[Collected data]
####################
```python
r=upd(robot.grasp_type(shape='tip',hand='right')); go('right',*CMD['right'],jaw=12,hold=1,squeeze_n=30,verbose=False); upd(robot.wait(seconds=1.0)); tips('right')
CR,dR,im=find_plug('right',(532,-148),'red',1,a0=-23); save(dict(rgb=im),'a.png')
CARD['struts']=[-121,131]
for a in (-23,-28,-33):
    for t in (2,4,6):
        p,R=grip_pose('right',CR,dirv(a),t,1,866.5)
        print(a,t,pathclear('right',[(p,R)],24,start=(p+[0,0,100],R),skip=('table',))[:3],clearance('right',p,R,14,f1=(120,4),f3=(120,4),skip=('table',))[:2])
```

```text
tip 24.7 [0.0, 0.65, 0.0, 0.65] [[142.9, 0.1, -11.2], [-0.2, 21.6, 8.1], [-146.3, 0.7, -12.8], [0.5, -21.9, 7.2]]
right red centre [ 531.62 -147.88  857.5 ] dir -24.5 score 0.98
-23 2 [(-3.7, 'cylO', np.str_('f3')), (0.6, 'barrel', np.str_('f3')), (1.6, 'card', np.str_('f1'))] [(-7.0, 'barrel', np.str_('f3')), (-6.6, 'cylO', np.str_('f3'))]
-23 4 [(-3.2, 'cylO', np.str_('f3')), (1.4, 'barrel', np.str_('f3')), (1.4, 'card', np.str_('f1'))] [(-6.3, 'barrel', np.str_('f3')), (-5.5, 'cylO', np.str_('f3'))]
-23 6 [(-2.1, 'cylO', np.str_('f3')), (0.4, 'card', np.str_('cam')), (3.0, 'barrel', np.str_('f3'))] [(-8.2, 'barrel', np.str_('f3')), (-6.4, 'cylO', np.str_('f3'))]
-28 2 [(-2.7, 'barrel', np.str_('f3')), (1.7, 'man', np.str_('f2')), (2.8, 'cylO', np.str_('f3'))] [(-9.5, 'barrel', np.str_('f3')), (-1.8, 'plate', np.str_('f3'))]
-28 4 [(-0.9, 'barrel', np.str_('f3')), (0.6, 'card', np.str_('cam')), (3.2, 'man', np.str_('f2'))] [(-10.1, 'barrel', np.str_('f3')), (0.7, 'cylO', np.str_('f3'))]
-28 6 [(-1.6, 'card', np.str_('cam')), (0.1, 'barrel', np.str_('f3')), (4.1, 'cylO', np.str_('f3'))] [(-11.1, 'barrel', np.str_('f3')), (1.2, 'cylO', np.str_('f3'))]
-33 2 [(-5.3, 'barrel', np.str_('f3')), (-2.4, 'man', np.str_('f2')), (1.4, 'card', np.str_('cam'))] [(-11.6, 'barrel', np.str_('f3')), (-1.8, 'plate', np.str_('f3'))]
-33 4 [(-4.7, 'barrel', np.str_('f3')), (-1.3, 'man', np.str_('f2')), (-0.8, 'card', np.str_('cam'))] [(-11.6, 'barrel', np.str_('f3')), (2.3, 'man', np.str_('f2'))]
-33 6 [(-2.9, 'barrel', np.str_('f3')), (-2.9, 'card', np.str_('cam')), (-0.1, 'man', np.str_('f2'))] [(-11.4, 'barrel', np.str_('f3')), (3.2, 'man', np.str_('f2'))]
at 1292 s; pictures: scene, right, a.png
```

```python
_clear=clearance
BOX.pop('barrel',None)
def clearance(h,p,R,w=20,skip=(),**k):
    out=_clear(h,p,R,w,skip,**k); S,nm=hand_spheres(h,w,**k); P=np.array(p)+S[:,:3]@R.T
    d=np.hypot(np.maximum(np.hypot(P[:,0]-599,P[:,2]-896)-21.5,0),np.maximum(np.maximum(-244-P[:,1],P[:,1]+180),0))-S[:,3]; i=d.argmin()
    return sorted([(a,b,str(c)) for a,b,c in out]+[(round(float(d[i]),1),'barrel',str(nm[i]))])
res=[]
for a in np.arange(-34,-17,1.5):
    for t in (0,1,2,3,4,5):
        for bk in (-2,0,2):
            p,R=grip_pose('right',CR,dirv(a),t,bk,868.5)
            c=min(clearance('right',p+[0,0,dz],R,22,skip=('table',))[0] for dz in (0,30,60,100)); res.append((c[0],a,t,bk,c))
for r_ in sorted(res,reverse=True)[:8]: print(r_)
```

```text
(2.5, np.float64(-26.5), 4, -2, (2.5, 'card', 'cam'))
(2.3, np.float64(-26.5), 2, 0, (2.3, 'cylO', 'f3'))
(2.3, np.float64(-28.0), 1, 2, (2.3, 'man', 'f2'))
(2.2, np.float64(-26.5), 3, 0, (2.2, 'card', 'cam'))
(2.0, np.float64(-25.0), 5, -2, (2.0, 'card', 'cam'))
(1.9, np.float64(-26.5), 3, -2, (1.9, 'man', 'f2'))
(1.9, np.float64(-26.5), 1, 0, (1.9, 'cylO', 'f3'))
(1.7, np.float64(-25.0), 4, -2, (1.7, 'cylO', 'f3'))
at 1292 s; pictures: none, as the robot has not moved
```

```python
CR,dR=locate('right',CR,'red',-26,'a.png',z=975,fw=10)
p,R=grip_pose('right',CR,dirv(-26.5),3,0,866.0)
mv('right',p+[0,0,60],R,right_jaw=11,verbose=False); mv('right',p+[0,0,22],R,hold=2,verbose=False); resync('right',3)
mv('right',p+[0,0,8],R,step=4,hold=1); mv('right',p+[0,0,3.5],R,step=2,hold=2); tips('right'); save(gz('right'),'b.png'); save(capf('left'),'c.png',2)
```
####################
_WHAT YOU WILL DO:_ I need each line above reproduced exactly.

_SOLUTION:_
```python
r=upd(robot.grasp_type(shape='tip',hand='right')); go('right',*CMD['right'],jaw=12,hold=1,squeeze_n=30,verbose=False); upd(robot.wait(seconds=1.0)); tips('right')
CR,dR,im=find_plug('right',(532,-148),'red',1,a0=-23); save(dict(rgb=im),'a.png')
CARD['struts']=[-121,131]
for a in (-23,-28,-33):
    for t in (2,4,6):
        p,R=grip_pose('right',CR,dirv(a),t,1,866.5)
        print(a,t,pathclear('right',[(p,R)],24,start=(p+[0,0,100],R),skip=('table',))[:3],clearance('right',p,R,14,f1=(120,4),f3=(120,4),skip=('table',))[:2])
```

```text
tip 24.7 [0.0, 0.65, 0.0, 0.65] [[142.9, 0.1, -11.2], [-0.2, 21.6, 8.1], [-146.3, 0.7, -12.8], [0.5, -21.9, 7.2]]
right red centre [ 531.62 -147.88  857.5 ] dir -24.5 score 0.98
-23 2 [(-3.7, 'cylO', np.str_('f3')), (0.6, 'barrel', np.str_('f3')), (1.6, 'card', np.str_('f1'))] [(-7.0, 'barrel', np.str_('f3')), (-6.6, 'cylO', np.str_('f3'))]
-23 4 [(-3.2, 'cylO', np.str_('f3')), (1.4, 'barrel', np.str_('f3')), (1.4, 'card', np.str_('f1'))] [(-6.3, 'barrel', np.str_('f3')), (-5.5, 'cylO', np.str_('f3'))]
-23 6 [(-2.1, 'cylO', np.str_('f3')), (0.4, 'card', np.str_('cam')), (3.0, 'barrel', np.str_('f3'))] [(-8.2, 'barrel', np.str_('f3')), (-6.4, 'cylO', np.str_('f3'))]
-28 2 [(-2.7, 'barrel', np.str_('f3')), (1.7, 'man', np.str_('f2')), (2.8, 'cylO', np.str_('f3'))] [(-9.5, 'barrel', np.str_('f3')), (-1.8, 'plate', np.str_('f3'))]
-28 4 [(-0.9, 'barrel', np.str_('f3')), (0.6, 'card', np.str_('cam')), (3.2, 'man', np.str_('f2'))] [(-10.1, 'barrel', np.str_('f3')), (0.7, 'cylO', np.str_('f3'))]
-28 6 [(-1.6, 'card', np.str_('cam')), (0.1, 'barrel', np.str_('f3')), (4.1, 'cylO', np.str_('f3'))] [(-11.1, 'barrel', np.str_('f3')), (1.2, 'cylO', np.str_('f3'))]
-33 2 [(-5.3, 'barrel', np.str_('f3')), (-2.4, 'man', np.str_('f2')), (1.4, 'card', np.str_('cam'))] [(-11.6, 'barrel', np.str_('f3')), (-1.8, 'plate', np.str_('f3'))]
-33 4 [(-4.7, 'barrel', np.str_('f3')), (-1.3, 'man', np.str_('f2')), (-0.8, 'card', np.str_('cam'))] [(-11.6, 'barrel', np.str_('f3')), (2.3, 'man', np.str_('f2'))]
-33 6 [(-2.9, 'barrel', np.str_('f3')), (-2.9, 'card', np.str_('cam')), (-0.1, 'man', np.str_('f2'))] [(-11.4, 'barrel', np.str_('f3')), (3.2, 'man', np.str_('f2'))]
at 1292 s; pictures: scene, right, a.png
```

```python
_clear=clearance
BOX.pop('barrel',None)
def clearance(h,p,R,w=20,skip=(),**k):
    out=_clear(h,p,R,w,skip,**k); S,nm=hand_spheres(h,w,**k); P=np.array(p)+S[:,:3]@R.T
    d=np.hypot(np.maximum(np.hypot(P[:,0]-599,P[:,2]-896)-21.5,0),np.maximum(np.maximum(-244-P[:,1],P[:,1]+180),0))-S[:,3]; i=d.argmin()
    return sorted([(a,b,str(c)) for a,b,c in out]+[(round(float(d[i]),1),'barrel',str(nm[i]))])
res=[]
for a in np.arange(-34,-17,1.5):
    for t in (0,1,2,3,4,5):
        for bk in (-2,0,2):
            p,R=grip_pose('right',CR,dirv(a),t,bk,868.5)
            c=min(clearance('right',p+[0,0,dz],R,22,skip=('table',))[0] for dz in (0,30,60,100)); res.append((c[0],a,t,bk,c))
for r_ in sorted(res,reverse=True)[:8]: print(r_)
```

```text
(2.5, np.float64(-26.5), 4, -2, (2.5, 'card', 'cam'))
(2.3, np.float64(-26.5), 2, 0, (2.3, 'cylO', 'f3'))
(2.3, np.float64(-28.0), 1, 2, (2.3, 'man', 'f2'))
(2.2, np.float64(-26.5), 3, 0, (2.2, 'card', 'cam'))
(2.0, np.float64(-25.0), 5, -2, (2.0, 'card', 'cam'))
(1.9, np.float64(-26.5), 3, -2, (1.9, 'man', 'f2'))
(1.9, np.float64(-26.5), 1, 0, (1.9, 'cylO', 'f3'))
(1.7, np.float64(-25.0), 4, -2, (1.7, 'cylO', 'f3'))
at 1292 s; pictures: none, as the robot has not moved
```

```python
CR,dR=locate('right',CR,'red',-26,'a.png',z=975,fw=10)
p,R=grip_pose('right',CR,dirv(-26.5),3,0,866.0)
mv('right',p+[0,0,60],R,right_jaw=11,verbose=False); mv('right',p+[0,0,22],R,hold=2,verbose=False); resync('right',3)
mv('right',p+[0,0,8],R,step=4,hold=1); mv('right',p+[0,0,3.5],R,step=2,hold=2); tips('right'); save(gz('right'),'b.png'); save(capf('left'),'c.png',2)
```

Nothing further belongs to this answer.